There is one Asian main character, Chinese refugee Vera Chiang played by Elizabeth Tan, who describes her character as ‘this complex, enigmatic character who stands up for the things that she believes in — she’s a wonderful example of a three-dimensional female character. In a period drama, it’s rare to find someone like that from an East Asian background.’ (Standard, 2020) Where do you think the potential issues are for how ESEA people, particularly women, are represented in British television?

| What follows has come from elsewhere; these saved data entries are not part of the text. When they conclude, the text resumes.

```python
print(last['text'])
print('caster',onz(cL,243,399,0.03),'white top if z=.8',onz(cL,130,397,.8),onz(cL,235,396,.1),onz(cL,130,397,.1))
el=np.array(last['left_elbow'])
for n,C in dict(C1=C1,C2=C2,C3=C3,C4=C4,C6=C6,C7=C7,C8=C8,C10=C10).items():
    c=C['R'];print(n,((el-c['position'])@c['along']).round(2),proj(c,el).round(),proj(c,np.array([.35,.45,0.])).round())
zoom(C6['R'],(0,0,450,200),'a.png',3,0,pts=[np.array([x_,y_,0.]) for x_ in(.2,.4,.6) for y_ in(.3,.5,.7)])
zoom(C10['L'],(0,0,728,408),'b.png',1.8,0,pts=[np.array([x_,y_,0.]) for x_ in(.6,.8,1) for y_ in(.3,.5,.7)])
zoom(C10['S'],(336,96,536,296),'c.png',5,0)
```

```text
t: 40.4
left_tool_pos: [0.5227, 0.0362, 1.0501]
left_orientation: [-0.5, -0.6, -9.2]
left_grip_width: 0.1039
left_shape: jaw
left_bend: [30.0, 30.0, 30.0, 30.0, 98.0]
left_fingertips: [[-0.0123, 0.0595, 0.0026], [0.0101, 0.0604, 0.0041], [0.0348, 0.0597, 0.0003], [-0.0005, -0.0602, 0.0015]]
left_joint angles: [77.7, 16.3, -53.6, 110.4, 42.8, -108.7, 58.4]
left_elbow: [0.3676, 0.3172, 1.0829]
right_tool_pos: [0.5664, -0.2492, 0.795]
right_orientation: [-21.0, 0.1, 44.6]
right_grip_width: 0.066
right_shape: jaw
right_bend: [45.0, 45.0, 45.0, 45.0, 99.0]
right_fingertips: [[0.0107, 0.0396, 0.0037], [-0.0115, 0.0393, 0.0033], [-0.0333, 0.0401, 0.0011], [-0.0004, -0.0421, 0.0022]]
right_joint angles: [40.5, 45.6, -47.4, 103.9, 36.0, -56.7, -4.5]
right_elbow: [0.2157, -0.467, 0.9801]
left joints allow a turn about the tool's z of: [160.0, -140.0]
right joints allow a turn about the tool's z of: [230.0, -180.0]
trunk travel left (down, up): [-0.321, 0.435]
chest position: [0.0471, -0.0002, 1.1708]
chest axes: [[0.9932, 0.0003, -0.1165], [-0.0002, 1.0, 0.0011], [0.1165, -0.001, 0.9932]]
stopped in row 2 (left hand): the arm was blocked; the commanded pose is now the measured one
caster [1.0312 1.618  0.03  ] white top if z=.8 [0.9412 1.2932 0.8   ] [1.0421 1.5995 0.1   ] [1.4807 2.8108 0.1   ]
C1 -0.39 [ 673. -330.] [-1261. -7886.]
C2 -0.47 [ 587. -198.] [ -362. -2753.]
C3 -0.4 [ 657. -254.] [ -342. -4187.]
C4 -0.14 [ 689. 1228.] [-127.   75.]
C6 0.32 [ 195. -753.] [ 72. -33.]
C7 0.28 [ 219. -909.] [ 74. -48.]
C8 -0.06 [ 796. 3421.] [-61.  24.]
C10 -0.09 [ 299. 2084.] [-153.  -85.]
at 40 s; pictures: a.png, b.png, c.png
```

In their publicity they try to spin Vera Chiang, as the main character. She's the only Asian character. She has this romance with a white man, Matthew. And he's played by actor, Luke Treadway. In the book, his character is not meant to be very attractive. 
This is Vera’s internal dialogue from the book in J.G Farrel’s voice: ‘How attractive he is, how stupid and short sighted. What deliciously round shoulders an unhealthy complexion. For the fact that this had been brought up, as Chinese girls had been for centuries, to find stooping, bespectacled, scholarly young men attractive. No doubt there was an economic motive originally buried somewhere beneath this tradition of attractive quality.’
[The way ESEA people, particularly women are represented] is appalling. There is a paradigm for East and South East Asian women on British TV and that they're basically a trophy for white men. And ESEA males are either silent pimps or brutal oppressors. 
Credit: ITV

Credit: ITV

Elizabeth Tan has spoken about how ‘it’s a part of history that we know very little about,’ ‘We learn a lot about European history, about America, and yet the intricacies of Asian history we don’t learn much about. It’s a wonderful thing to have a broader view of the world.’ (Evening Standard) Do you agree that we’re bringing a broader view of the world?

No, it's a very narrow world, so it's a very narrow view of Singapore. It's a very narrow view of Asian people. It's a very, very narrow view of Asian women. It's regressive. Especially after Crazy Rich Asians - I’ve got issues with Crazy Rich Asians, don't get me wrong. But the Asian characters are human beings. And in that film they're empowered. They're strong. They're with other Asians, they're not running after white men. That's the thing that shocks me about The Singapore Grip. How resolutely old fashioned and archaic it is. Even take the race [issues] out of it. It comes across as misogynist. With the way the book describes women. Even the white girl, who is a horrible character. The book spends a long time describing her body. Another example, the description of the mother is, ‘You could tell she was beautiful once’. 

The show's writer Sir Christopher Hampton, said that ‘Any fair-minded viewer will easily understand that The Singapore Grip is an attack on colonialism’. How do you feel about this statement?

Well, the book is an attack on colonialism. There's no getting away from that. I'm spending a lot of time talking about it being old-fashioned. In a weird kind of way, the writer, for his time and for his mentality, is quite progressive. He views colonialism as a bad thing - but in a very patronising way. He doesn't give Asian people a voice. 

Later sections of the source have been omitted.